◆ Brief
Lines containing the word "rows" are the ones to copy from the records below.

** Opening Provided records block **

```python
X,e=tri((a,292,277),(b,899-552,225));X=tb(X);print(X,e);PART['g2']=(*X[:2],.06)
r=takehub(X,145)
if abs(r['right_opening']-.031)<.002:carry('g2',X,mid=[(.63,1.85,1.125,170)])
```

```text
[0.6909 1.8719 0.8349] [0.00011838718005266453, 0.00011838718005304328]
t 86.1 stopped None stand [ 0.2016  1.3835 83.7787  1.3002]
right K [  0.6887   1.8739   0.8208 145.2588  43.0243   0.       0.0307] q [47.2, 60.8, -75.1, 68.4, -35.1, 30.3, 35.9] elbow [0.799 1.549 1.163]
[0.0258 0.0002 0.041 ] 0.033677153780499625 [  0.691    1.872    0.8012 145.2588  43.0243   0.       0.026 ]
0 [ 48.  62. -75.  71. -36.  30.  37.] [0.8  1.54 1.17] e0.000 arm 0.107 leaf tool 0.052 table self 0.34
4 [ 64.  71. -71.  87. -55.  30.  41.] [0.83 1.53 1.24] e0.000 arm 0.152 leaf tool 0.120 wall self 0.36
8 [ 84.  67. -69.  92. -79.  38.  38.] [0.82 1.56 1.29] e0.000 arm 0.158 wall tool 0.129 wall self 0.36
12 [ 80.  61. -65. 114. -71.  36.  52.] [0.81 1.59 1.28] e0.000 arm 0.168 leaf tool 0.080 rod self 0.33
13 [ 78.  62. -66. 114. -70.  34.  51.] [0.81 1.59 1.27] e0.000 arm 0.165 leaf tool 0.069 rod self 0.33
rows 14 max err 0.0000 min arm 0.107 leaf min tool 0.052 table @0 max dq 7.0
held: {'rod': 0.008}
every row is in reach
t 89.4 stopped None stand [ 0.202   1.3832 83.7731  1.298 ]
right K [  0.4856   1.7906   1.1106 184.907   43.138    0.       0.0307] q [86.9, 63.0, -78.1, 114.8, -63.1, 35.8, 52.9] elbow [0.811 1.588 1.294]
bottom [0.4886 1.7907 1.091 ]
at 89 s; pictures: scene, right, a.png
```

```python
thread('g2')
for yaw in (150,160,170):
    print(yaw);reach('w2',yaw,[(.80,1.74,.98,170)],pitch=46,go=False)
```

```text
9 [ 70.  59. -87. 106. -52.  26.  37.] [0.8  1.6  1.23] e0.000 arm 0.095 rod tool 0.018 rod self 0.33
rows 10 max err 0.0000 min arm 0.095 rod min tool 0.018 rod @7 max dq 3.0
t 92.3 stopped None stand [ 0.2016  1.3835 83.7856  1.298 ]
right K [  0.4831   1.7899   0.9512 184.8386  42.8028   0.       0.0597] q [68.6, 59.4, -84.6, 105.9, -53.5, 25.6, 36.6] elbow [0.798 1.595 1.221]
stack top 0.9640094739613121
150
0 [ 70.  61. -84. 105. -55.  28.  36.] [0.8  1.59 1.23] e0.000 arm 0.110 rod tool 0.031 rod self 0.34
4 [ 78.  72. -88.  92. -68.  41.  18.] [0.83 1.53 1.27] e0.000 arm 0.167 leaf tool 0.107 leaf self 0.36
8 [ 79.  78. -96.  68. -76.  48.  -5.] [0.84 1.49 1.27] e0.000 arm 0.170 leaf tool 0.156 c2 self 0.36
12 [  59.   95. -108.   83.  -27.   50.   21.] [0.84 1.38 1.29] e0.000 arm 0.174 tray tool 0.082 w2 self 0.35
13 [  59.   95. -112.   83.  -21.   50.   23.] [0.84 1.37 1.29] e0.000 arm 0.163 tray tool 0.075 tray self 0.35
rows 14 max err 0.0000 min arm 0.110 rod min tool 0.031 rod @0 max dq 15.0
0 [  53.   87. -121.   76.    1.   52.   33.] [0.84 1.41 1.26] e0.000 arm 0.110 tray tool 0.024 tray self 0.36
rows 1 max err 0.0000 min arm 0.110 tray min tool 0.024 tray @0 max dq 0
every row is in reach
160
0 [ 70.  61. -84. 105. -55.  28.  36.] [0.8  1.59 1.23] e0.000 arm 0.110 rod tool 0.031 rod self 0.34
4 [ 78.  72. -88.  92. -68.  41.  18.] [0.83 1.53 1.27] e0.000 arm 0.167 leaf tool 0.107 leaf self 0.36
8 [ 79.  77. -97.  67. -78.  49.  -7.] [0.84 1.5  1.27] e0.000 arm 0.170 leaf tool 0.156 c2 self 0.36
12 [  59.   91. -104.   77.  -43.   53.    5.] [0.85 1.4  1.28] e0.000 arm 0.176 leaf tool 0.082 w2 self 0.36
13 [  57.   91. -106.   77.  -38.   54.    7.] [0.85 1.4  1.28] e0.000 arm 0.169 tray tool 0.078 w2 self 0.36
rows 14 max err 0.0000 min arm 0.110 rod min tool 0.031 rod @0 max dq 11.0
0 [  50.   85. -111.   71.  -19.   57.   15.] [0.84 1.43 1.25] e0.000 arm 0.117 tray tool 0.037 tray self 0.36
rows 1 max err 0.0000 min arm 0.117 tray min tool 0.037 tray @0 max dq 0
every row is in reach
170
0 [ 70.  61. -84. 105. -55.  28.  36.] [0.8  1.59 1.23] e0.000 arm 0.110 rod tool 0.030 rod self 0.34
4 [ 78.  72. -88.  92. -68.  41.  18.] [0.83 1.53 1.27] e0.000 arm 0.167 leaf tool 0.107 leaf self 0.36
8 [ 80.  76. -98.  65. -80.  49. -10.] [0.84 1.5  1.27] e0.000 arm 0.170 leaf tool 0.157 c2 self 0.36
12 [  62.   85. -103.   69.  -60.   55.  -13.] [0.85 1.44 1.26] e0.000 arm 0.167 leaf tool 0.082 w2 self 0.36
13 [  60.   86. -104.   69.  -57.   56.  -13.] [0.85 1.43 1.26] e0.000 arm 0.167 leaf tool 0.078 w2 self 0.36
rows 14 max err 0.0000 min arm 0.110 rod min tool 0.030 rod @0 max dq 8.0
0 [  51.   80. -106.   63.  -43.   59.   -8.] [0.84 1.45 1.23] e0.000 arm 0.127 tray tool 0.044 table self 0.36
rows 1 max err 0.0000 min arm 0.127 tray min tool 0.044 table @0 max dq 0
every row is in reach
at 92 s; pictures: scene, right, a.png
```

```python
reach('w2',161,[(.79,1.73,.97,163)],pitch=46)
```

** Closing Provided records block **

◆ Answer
rows 14 max err 0.0000 min arm 0.107 leaf min tool 0.052 table @0 max dq 7.0
rows 10 max err 0.0000 min arm 0.095 rod min tool 0.018 rod @7 max dq 3.0
rows 14 max err 0.0000 min arm 0.110 rod min tool 0.031 rod @0 max dq 15.0
rows 1 max err 0.0000 min arm 0.110 tray min tool 0.024 tray @0 max dq 0
rows 14 max err 0.0000 min arm 0.110 rod min tool 0.031 rod @0 max dq 11.0
rows 1 max err 0.0000 min arm 0.117 tray min tool 0.037 tray @0 max dq 0
rows 14 max err 0.0000 min arm 0.110 rod min tool 0.030 rod @0 max dq 8.0
rows 1 max err 0.0000 min arm 0.127 tray min tool 0.044 table @0 max dq 0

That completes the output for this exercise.